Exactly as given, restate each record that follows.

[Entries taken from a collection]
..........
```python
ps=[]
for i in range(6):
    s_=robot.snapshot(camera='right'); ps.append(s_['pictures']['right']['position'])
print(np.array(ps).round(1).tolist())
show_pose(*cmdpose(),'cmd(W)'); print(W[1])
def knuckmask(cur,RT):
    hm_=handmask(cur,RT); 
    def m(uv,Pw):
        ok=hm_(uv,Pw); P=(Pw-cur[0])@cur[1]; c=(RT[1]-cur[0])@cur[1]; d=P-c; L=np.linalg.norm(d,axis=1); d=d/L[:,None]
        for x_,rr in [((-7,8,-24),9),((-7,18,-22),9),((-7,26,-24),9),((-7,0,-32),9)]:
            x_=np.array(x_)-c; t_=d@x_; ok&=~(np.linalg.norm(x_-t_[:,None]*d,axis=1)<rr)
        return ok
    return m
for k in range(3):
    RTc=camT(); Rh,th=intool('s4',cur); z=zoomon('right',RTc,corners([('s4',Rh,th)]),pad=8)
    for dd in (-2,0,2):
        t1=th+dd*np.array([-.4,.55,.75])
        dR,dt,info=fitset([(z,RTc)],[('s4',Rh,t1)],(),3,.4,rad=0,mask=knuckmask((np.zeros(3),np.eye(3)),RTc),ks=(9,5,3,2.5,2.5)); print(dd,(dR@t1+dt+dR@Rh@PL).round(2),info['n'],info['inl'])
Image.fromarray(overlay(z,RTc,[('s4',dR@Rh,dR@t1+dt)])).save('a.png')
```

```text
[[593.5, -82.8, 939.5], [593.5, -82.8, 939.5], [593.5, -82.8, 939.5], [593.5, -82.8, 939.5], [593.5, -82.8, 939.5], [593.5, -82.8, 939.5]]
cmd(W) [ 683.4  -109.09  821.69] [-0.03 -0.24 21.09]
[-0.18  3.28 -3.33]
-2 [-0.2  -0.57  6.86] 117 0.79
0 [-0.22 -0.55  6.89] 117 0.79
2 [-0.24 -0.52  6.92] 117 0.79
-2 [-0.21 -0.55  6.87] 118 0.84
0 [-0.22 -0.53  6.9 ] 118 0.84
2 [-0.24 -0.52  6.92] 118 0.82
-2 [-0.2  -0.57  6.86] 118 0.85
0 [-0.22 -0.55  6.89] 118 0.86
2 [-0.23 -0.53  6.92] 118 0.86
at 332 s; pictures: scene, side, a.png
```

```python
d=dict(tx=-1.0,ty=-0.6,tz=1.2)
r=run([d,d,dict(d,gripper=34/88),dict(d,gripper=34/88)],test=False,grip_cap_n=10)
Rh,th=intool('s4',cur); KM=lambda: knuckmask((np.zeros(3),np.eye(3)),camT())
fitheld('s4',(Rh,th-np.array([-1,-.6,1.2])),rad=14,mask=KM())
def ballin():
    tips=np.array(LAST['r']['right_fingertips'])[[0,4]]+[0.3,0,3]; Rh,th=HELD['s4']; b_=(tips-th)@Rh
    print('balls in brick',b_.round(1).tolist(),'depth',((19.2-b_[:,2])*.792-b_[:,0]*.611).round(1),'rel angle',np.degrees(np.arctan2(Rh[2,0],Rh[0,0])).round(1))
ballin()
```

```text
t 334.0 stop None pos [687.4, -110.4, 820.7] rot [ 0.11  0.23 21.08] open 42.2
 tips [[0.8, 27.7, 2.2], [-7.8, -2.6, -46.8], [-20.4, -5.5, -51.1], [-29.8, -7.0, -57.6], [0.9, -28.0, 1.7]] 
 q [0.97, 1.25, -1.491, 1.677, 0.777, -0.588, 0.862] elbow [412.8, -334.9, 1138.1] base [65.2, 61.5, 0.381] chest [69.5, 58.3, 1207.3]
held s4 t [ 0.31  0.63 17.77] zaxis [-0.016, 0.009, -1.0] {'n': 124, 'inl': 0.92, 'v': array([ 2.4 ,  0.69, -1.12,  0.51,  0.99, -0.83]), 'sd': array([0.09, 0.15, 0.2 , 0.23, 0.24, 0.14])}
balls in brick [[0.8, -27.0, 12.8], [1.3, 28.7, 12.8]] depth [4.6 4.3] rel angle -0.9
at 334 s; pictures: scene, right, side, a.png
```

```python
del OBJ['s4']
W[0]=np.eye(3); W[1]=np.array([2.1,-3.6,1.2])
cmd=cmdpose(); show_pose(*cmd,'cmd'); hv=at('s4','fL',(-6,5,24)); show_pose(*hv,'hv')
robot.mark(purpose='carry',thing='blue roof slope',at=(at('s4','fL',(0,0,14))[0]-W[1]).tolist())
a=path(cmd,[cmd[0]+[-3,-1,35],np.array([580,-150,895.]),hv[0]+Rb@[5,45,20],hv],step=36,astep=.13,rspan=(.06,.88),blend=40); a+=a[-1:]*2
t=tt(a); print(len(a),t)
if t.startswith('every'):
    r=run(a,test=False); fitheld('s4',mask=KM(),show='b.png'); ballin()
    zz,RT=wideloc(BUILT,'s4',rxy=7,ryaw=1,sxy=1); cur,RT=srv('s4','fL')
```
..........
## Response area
```python
ps=[]
for i in range(6):
    s_=robot.snapshot(camera='right'); ps.append(s_['pictures']['right']['position'])
print(np.array(ps).round(1).tolist())
show_pose(*cmdpose(),'cmd(W)'); print(W[1])
def knuckmask(cur,RT):
    hm_=handmask(cur,RT); 
    def m(uv,Pw):
        ok=hm_(uv,Pw); P=(Pw-cur[0])@cur[1]; c=(RT[1]-cur[0])@cur[1]; d=P-c; L=np.linalg.norm(d,axis=1); d=d/L[:,None]
        for x_,rr in [((-7,8,-24),9),((-7,18,-22),9),((-7,26,-24),9),((-7,0,-32),9)]:
            x_=np.array(x_)-c; t_=d@x_; ok&=~(np.linalg.norm(x_-t_[:,None]*d,axis=1)<rr)
        return ok
    return m
for k in range(3):
    RTc=camT(); Rh,th=intool('s4',cur); z=zoomon('right',RTc,corners([('s4',Rh,th)]),pad=8)
    for dd in (-2,0,2):
        t1=th+dd*np.array([-.4,.55,.75])
        dR,dt,info=fitset([(z,RTc)],[('s4',Rh,t1)],(),3,.4,rad=0,mask=knuckmask((np.zeros(3),np.eye(3)),RTc),ks=(9,5,3,2.5,2.5)); print(dd,(dR@t1+dt+dR@Rh@PL).round(2),info['n'],info['inl'])
Image.fromarray(overlay(z,RTc,[('s4',dR@Rh,dR@t1+dt)])).save('a.png')
```

```text
[[593.5, -82.8, 939.5], [593.5, -82.8, 939.5], [593.5, -82.8, 939.5], [593.5, -82.8, 939.5], [593.5, -82.8, 939.5], [593.5, -82.8, 939.5]]
cmd(W) [ 683.4  -109.09  821.69] [-0.03 -0.24 21.09]
[-0.18  3.28 -3.33]
-2 [-0.2  -0.57  6.86] 117 0.79
0 [-0.22 -0.55  6.89] 117 0.79
2 [-0.24 -0.52  6.92] 117 0.79
-2 [-0.21 -0.55  6.87] 118 0.84
0 [-0.22 -0.53  6.9 ] 118 0.84
2 [-0.24 -0.52  6.92] 118 0.82
-2 [-0.2  -0.57  6.86] 118 0.85
0 [-0.22 -0.55  6.89] 118 0.86
2 [-0.23 -0.53  6.92] 118 0.86
at 332 s; pictures: scene, side, a.png
```

```python
d=dict(tx=-1.0,ty=-0.6,tz=1.2)
r=run([d,d,dict(d,gripper=34/88),dict(d,gripper=34/88)],test=False,grip_cap_n=10)
Rh,th=intool('s4',cur); KM=lambda: knuckmask((np.zeros(3),np.eye(3)),camT())
fitheld('s4',(Rh,th-np.array([-1,-.6,1.2])),rad=14,mask=KM())
def ballin():
    tips=np.array(LAST['r']['right_fingertips'])[[0,4]]+[0.3,0,3]; Rh,th=HELD['s4']; b_=(tips-th)@Rh
    print('balls in brick',b_.round(1).tolist(),'depth',((19.2-b_[:,2])*.792-b_[:,0]*.611).round(1),'rel angle',np.degrees(np.arctan2(Rh[2,0],Rh[0,0])).round(1))
ballin()
```

```text
t 334.0 stop None pos [687.4, -110.4, 820.7] rot [ 0.11  0.23 21.08] open 42.2
 tips [[0.8, 27.7, 2.2], [-7.8, -2.6, -46.8], [-20.4, -5.5, -51.1], [-29.8, -7.0, -57.6], [0.9, -28.0, 1.7]] 
 q [0.97, 1.25, -1.491, 1.677, 0.777, -0.588, 0.862] elbow [412.8, -334.9, 1138.1] base [65.2, 61.5, 0.381] chest [69.5, 58.3, 1207.3]
held s4 t [ 0.31  0.63 17.77] zaxis [-0.016, 0.009, -1.0] {'n': 124, 'inl': 0.92, 'v': array([ 2.4 ,  0.69, -1.12,  0.51,  0.99, -0.83]), 'sd': array([0.09, 0.15, 0.2 , 0.23, 0.24, 0.14])}
balls in brick [[0.8, -27.0, 12.8], [1.3, 28.7, 12.8]] depth [4.6 4.3] rel angle -0.9
at 334 s; pictures: scene, right, side, a.png
```

```python
del OBJ['s4']
W[0]=np.eye(3); W[1]=np.array([2.1,-3.6,1.2])
cmd=cmdpose(); show_pose(*cmd,'cmd'); hv=at('s4','fL',(-6,5,24)); show_pose(*hv,'hv')
robot.mark(purpose='carry',thing='blue roof slope',at=(at('s4','fL',(0,0,14))[0]-W[1]).tolist())
a=path(cmd,[cmd[0]+[-3,-1,35],np.array([580,-150,895.]),hv[0]+Rb@[5,45,20],hv],step=36,astep=.13,rspan=(.06,.88),blend=40); a+=a[-1:]*2
t=tt(a); print(len(a),t)
if t.startswith('every'):
    r=run(a,test=False); fitheld('s4',mask=KM(),show='b.png'); ballin()
    zz,RT=wideloc(BUILT,'s4',rxy=7,ryaw=1,sxy=1); cur,RT=srv('s4','fL')
```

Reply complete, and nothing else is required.